About 15 years ago, Laboy decided to embrace her natural hair both in texture and color. “I’m embracing every strand that comes out — every antenna that comes out of my head — the way it is, and I’m loving it,” she says.

But this decision didn’t come without its struggles. When Laboy began her natural hair journey, she was working for a local insurance agency. She remembers the pressure she felt to keep her hair “small” in order to avoid judgment. “I had to ease into letting my hair expand because I was the only person of color in the company,” Laboy says.

Identities shift

Hair’s role in identity often varies for Black women by age group. This comes to life in the conversations between Williams and her daughter, BreAnna Clark. Williams explains that as a 44-year-old woman, her identity is closely connected to her hair.

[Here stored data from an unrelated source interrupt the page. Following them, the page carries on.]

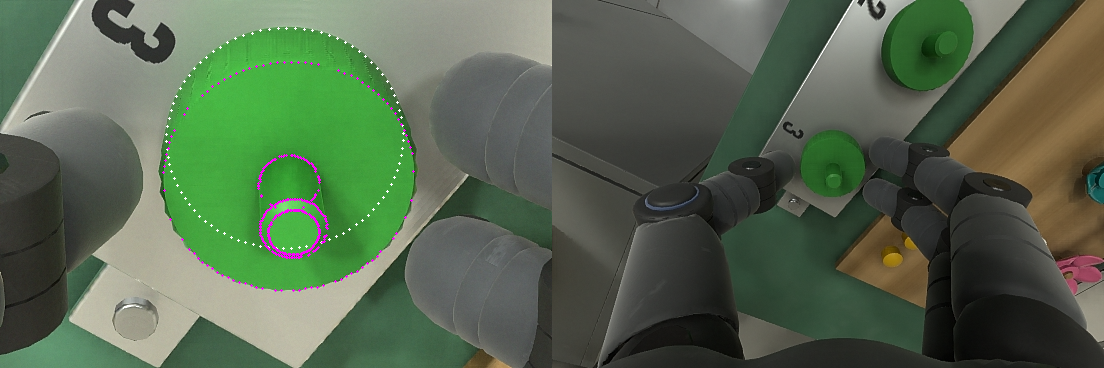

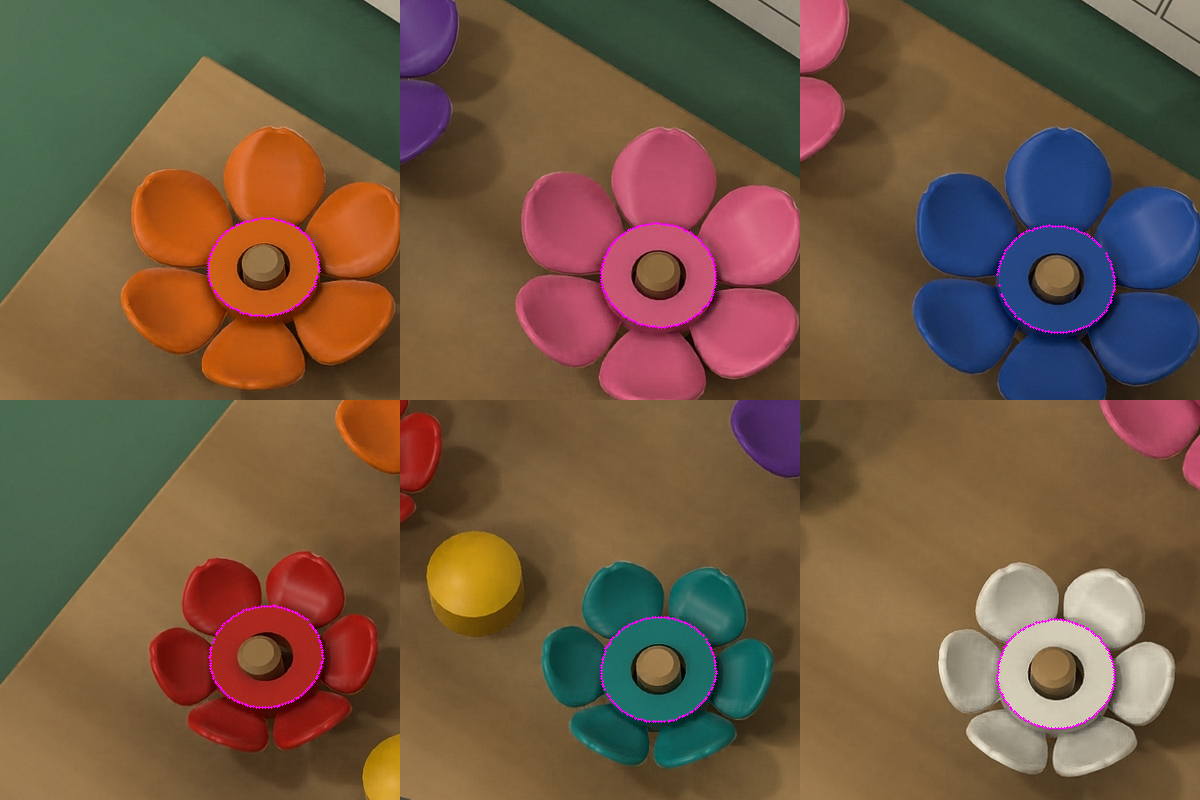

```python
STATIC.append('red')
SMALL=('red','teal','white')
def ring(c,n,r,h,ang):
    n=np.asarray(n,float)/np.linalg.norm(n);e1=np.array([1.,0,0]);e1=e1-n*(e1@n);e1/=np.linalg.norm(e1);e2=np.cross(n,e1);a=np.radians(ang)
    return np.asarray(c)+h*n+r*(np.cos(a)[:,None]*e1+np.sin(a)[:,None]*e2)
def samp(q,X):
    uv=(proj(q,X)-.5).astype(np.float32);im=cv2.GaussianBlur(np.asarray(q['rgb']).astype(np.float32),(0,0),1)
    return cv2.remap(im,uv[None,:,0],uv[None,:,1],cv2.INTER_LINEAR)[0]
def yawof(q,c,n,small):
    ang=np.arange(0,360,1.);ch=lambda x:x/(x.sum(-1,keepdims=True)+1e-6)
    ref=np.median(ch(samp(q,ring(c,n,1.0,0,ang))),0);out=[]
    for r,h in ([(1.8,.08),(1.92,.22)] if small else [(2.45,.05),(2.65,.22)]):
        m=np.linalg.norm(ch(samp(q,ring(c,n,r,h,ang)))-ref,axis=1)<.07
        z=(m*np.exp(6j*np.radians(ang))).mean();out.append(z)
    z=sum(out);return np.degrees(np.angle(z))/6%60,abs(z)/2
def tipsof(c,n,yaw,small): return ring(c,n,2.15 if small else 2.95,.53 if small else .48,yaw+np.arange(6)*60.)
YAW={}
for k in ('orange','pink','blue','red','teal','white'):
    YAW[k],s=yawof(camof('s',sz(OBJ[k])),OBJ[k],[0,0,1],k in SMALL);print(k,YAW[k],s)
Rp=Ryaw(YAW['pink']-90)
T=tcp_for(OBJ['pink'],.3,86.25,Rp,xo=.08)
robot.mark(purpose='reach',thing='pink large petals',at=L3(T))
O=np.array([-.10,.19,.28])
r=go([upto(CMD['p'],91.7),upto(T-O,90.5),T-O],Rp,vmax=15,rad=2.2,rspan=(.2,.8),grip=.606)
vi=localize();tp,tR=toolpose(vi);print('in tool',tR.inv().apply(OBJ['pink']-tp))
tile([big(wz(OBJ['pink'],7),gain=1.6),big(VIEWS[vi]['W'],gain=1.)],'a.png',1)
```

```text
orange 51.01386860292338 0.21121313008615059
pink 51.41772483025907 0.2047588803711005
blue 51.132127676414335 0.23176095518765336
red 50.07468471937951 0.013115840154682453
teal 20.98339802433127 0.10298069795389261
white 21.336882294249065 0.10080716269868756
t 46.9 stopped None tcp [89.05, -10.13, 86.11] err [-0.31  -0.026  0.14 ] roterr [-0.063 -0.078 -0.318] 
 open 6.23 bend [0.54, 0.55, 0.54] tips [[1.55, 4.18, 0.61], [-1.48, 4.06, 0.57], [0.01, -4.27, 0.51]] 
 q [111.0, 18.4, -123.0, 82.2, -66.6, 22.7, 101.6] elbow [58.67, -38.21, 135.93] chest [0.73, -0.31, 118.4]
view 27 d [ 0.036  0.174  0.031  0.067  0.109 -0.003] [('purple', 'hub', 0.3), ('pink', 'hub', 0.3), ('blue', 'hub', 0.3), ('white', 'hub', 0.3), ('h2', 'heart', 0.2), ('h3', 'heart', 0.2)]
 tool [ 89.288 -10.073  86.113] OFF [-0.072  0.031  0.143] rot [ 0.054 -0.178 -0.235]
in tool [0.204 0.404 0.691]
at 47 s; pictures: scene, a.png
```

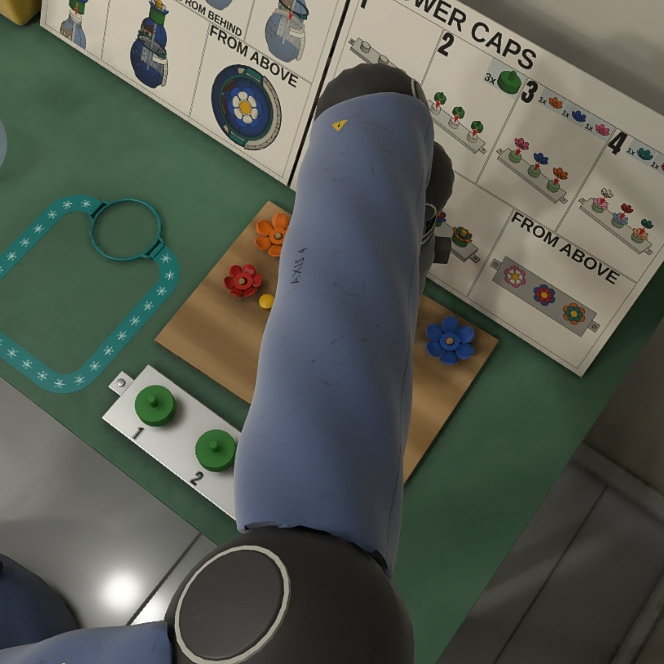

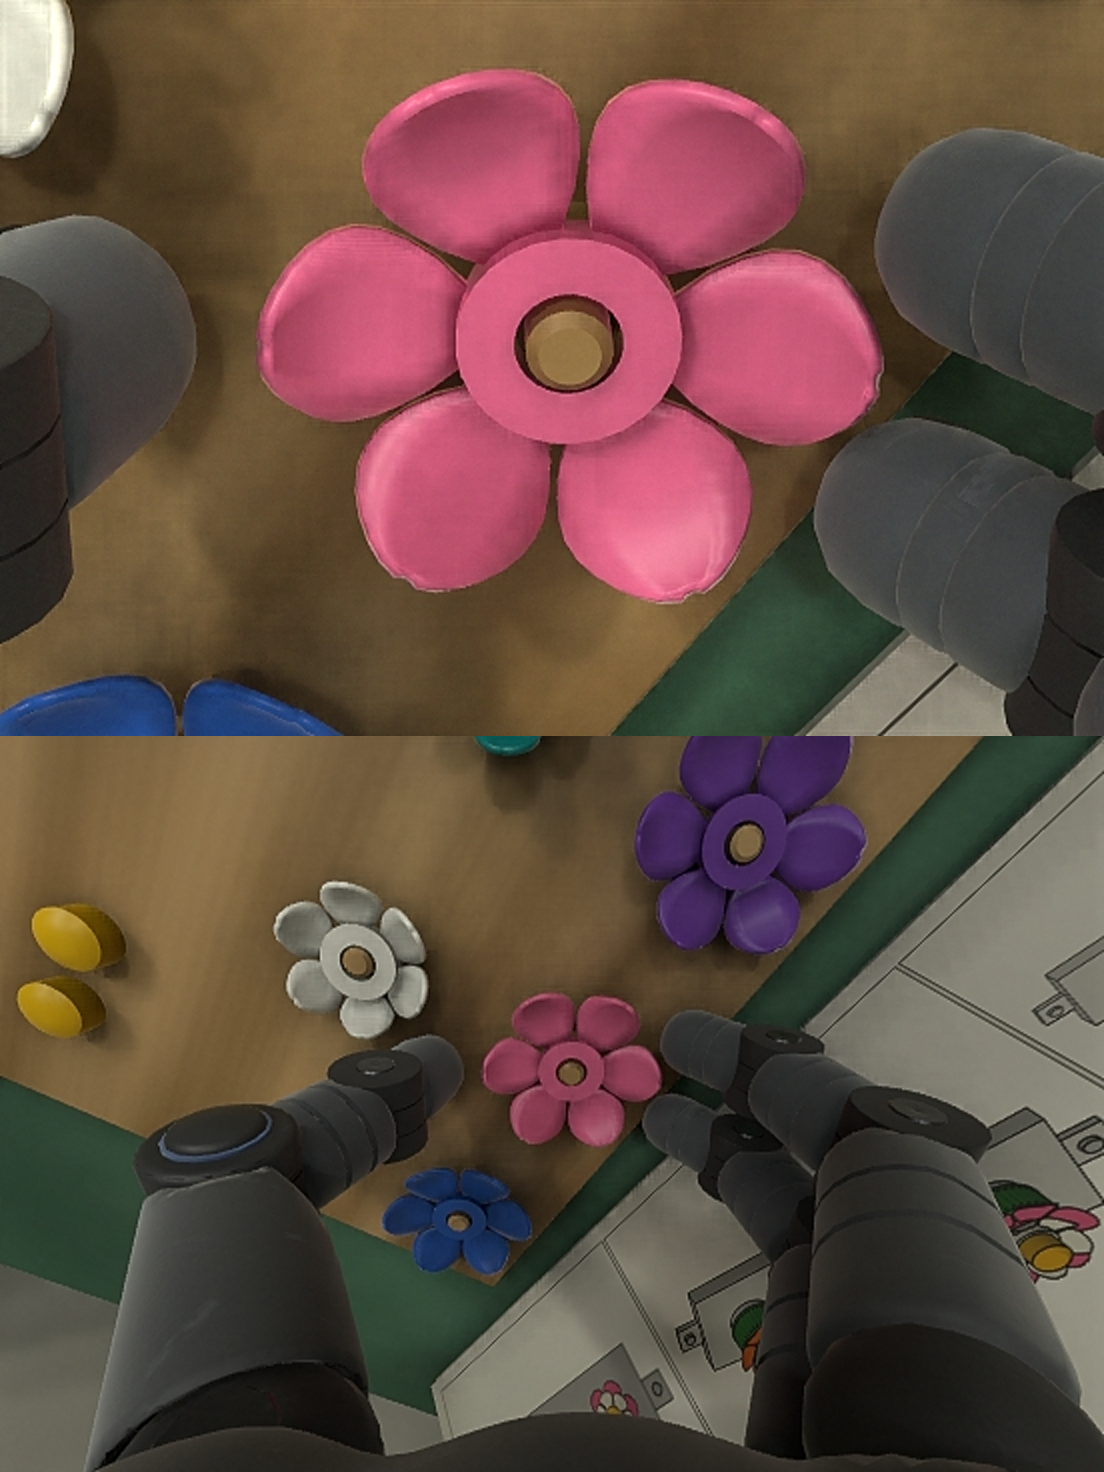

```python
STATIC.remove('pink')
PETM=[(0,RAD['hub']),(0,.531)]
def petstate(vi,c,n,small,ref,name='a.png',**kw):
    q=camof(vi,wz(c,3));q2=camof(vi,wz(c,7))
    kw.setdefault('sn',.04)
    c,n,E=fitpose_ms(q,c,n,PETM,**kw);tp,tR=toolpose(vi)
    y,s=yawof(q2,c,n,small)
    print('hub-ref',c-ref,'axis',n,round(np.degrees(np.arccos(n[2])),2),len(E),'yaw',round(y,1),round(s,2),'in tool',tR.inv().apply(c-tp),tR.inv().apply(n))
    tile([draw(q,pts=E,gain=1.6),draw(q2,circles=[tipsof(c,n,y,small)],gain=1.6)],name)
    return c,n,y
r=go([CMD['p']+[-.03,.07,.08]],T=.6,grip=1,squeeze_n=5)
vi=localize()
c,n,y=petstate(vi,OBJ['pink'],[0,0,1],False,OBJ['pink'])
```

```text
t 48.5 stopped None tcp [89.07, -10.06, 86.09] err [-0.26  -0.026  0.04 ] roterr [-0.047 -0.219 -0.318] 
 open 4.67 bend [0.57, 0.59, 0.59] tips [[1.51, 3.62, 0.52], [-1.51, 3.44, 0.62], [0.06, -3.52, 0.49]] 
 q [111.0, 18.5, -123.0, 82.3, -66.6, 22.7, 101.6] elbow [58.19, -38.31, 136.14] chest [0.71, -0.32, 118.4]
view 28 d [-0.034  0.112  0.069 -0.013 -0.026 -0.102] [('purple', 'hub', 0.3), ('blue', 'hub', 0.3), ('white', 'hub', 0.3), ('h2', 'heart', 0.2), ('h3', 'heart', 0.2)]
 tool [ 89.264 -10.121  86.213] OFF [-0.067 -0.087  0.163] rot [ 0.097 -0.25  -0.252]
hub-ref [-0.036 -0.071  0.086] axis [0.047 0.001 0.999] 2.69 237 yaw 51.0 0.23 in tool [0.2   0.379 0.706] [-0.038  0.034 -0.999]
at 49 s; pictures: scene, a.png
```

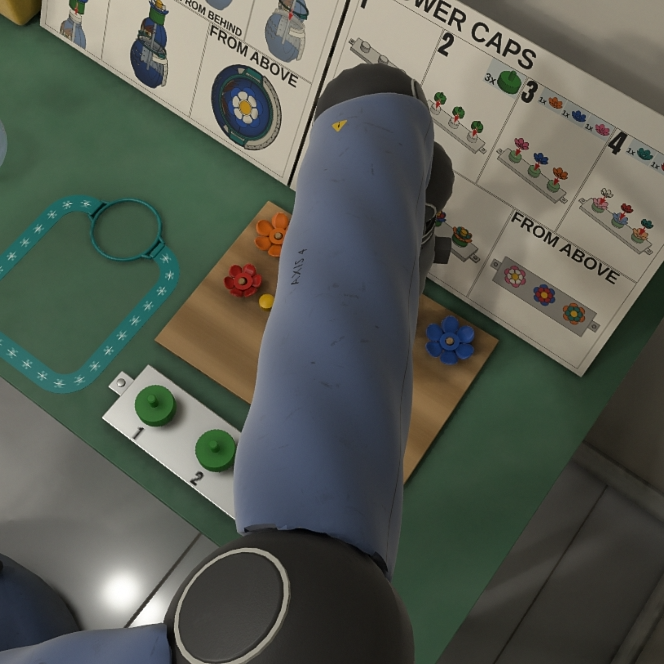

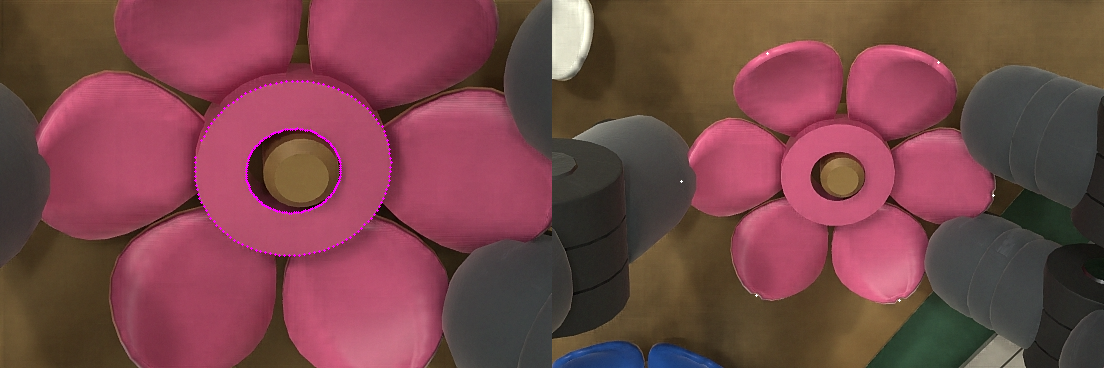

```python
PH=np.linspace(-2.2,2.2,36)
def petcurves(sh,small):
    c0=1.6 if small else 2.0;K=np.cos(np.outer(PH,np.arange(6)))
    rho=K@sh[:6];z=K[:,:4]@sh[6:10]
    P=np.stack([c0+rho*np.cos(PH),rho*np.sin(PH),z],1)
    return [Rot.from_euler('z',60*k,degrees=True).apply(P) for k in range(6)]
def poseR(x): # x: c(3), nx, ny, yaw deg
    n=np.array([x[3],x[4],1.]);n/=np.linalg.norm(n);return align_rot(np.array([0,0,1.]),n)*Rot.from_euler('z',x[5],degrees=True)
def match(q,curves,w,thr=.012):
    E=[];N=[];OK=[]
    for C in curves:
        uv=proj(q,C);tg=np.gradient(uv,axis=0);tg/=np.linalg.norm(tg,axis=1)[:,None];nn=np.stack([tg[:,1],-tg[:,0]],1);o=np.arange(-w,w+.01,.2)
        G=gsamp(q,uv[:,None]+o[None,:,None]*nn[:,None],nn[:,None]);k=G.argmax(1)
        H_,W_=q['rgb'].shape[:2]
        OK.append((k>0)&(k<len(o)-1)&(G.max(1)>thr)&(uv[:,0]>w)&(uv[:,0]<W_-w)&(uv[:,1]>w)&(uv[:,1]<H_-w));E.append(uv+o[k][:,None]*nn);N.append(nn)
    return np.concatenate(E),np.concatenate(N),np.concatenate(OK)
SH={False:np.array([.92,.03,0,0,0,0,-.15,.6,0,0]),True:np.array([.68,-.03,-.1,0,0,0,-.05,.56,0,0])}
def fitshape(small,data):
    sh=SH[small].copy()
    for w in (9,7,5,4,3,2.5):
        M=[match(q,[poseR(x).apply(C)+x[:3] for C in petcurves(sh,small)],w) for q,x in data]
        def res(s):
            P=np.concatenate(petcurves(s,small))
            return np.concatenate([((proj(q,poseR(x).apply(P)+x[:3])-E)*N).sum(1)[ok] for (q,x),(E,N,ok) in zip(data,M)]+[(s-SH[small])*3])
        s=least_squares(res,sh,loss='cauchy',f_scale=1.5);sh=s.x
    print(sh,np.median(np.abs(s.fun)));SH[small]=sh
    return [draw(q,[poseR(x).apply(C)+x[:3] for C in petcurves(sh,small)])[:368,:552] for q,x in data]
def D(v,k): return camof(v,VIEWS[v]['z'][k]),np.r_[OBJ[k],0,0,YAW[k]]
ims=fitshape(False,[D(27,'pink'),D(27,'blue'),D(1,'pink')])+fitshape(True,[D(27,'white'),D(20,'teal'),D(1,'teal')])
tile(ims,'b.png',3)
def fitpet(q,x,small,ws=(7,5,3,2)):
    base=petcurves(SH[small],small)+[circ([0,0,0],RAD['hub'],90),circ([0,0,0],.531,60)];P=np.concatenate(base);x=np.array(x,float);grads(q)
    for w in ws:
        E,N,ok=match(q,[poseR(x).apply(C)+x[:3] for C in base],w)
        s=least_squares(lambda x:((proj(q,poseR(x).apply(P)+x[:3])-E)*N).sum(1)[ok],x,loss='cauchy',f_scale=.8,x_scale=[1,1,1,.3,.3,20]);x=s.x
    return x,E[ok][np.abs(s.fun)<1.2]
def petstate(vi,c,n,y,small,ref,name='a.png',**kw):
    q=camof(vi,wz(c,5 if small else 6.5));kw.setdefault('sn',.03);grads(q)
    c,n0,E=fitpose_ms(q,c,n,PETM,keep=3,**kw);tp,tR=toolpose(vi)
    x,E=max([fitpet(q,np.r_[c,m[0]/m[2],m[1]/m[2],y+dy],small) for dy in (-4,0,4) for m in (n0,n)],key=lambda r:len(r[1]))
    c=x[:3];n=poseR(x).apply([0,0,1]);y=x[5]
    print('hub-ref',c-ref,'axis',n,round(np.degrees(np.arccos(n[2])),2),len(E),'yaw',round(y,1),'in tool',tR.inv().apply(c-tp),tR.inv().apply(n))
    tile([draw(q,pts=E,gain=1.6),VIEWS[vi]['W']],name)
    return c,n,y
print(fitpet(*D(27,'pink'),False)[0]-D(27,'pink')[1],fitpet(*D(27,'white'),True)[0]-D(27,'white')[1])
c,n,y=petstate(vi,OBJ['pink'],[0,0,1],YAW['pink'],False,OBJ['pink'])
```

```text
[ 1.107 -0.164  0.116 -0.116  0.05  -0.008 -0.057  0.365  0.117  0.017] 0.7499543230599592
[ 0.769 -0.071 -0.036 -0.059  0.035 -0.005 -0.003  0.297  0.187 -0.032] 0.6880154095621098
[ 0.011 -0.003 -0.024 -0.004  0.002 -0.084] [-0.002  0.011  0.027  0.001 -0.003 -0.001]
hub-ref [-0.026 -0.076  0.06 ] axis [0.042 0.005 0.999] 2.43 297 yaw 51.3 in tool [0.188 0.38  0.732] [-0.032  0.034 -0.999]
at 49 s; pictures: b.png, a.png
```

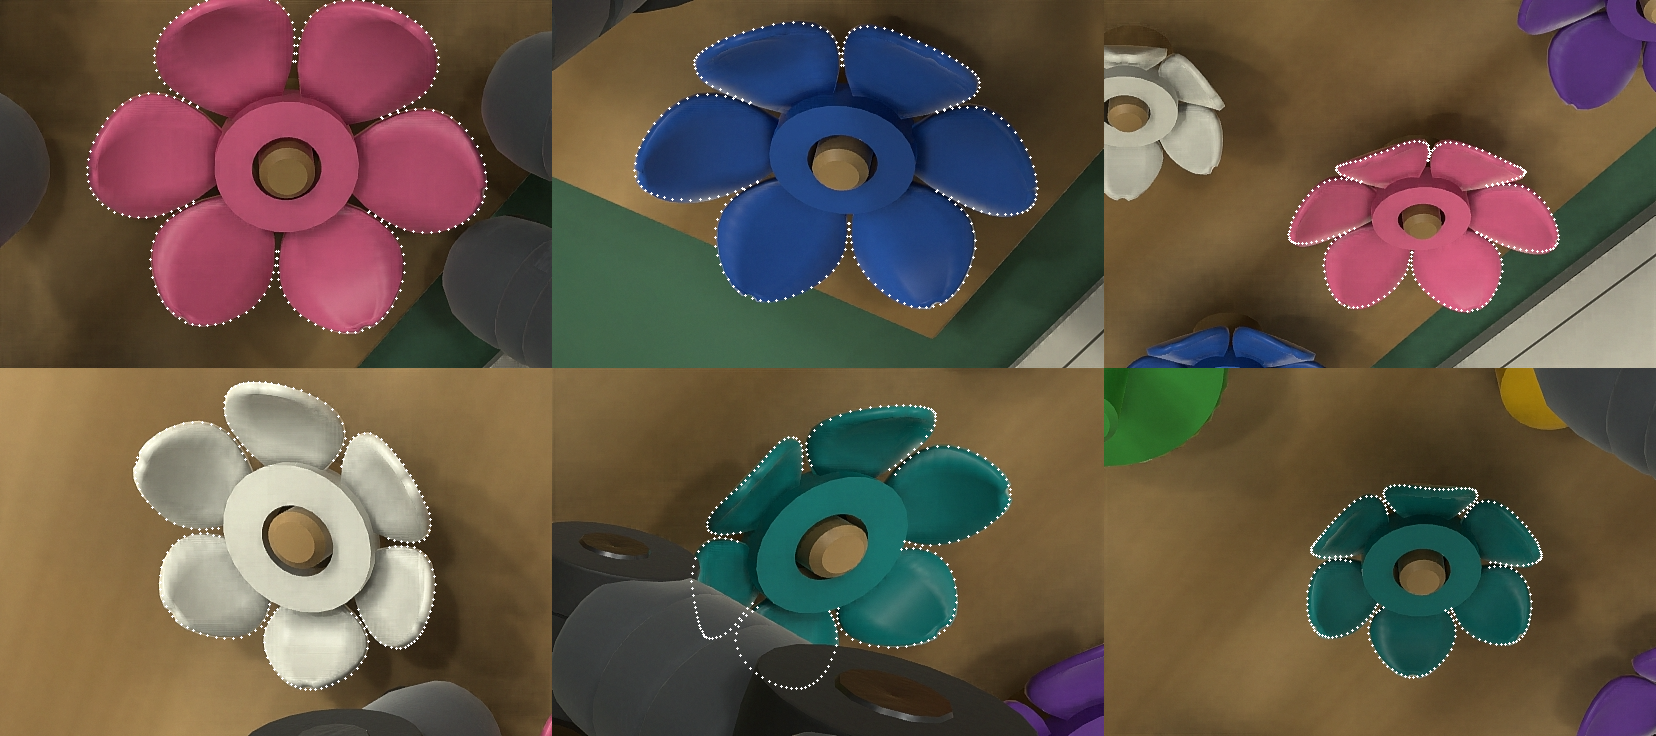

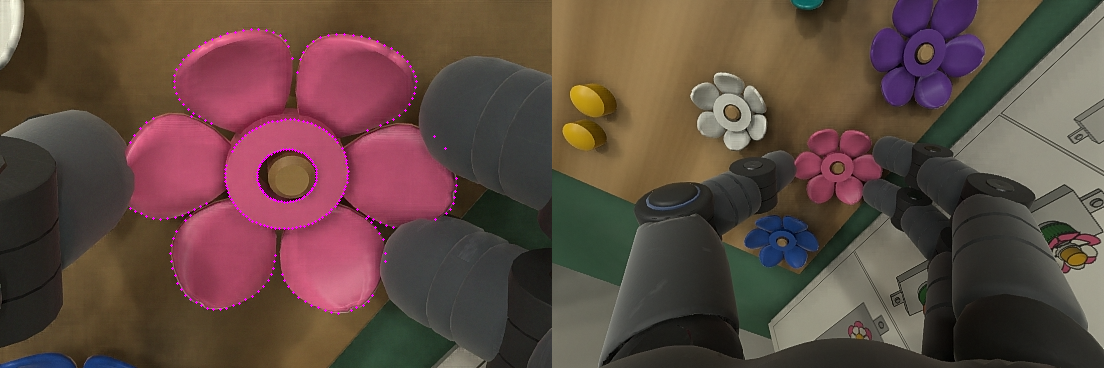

“When you feel like your hair looks good, you feel good, and it just makes you radiate confidence,” she says. “It kind of introduces you before you even open your mouth.”

However, Clark, a sophomore at Battle High School, views hair differently. “I feel like it contributes, but I don’t feel like your hair is your identity,” she says. “It gives you that confidence boost and everything that you need, but it’s not you because it’s not your personality.”

Hair transitions

For many years, natural hairstyles were pushed aside by Eurocentrism and white supremacy. As explained in a 2021 Refinery29 article, “Smoothed, straightened hair became very desirable, and it’s evident in the trends we see throughout history.”

Williams used relaxers for years. However, after a chemical in the product — sodium hydroxide — burned her scalp one day, she decided to make the move to natural styles.

Williams says she knew the dangers of relaxers and, as a result, never advised her daughter Clark to use them. Instead, Williams has long helped Clark embrace her natural hair by showing her products and practices that promote hair health.

“It’s just evolved to where like 90% of my clients are all-natural and embracing their natural textures,” she says.

When Williams and her clients took interest in natural hair styles, the only platform for her to learn how to do them was YouTube. “I started getting names of women that were the pioneers of the natural hair movement,” she says. “I started to follow them, and then a lot of them were on the forefront of introducing the natural products.”

BreAnna Clark (from left), Verna Laboy and Bridget Williams embrace their hair in different ways. Their hair journeys speak to the trends and norms experienced by each generation of Black women.

Coif That Crown

In addition to finding supplies at local hair salons, these stores specialize in hair products.

Sally Beauty 27 Conley Road, 875-5944

Lux Beauty Supply 705 E. Business Loop 70, 441-1118

Now, Williams has noticed wigs, extensions and color treatments growing in popularity. It’s a trend among Black women known as hair autonomy: embracing their hair by choosing to wear whatever style they prefer, whether it’s protective styles that promote growth for Black hair such as locs, braids and sewins or just their natural fro. A 2021 New York Times article describes it as being in full command of one’s own aesthetic, because, “while society has yet to imagine a Black woman full of possibility, it’s a reality she has envisioned for herself.”

Fighting false perceptions

When it comes to shifting perceptions surrounding Black hairstyles, the mother-daughter duo share the same belief: Clark and Williams chose to not conform to society’s Eurocentric beauty standards and will continue to reevaluate what “beauty” looks like in hair. “It’s not fair to just say one culture is the ideal beauty,” Williams says.

Laboy echoes a similar sentiment. “I just think when people present themselves as their full, authentic selves, they’re not hurting anybody,” she says. “They’re doing life, enjoying life. What’s the big deal about hair?”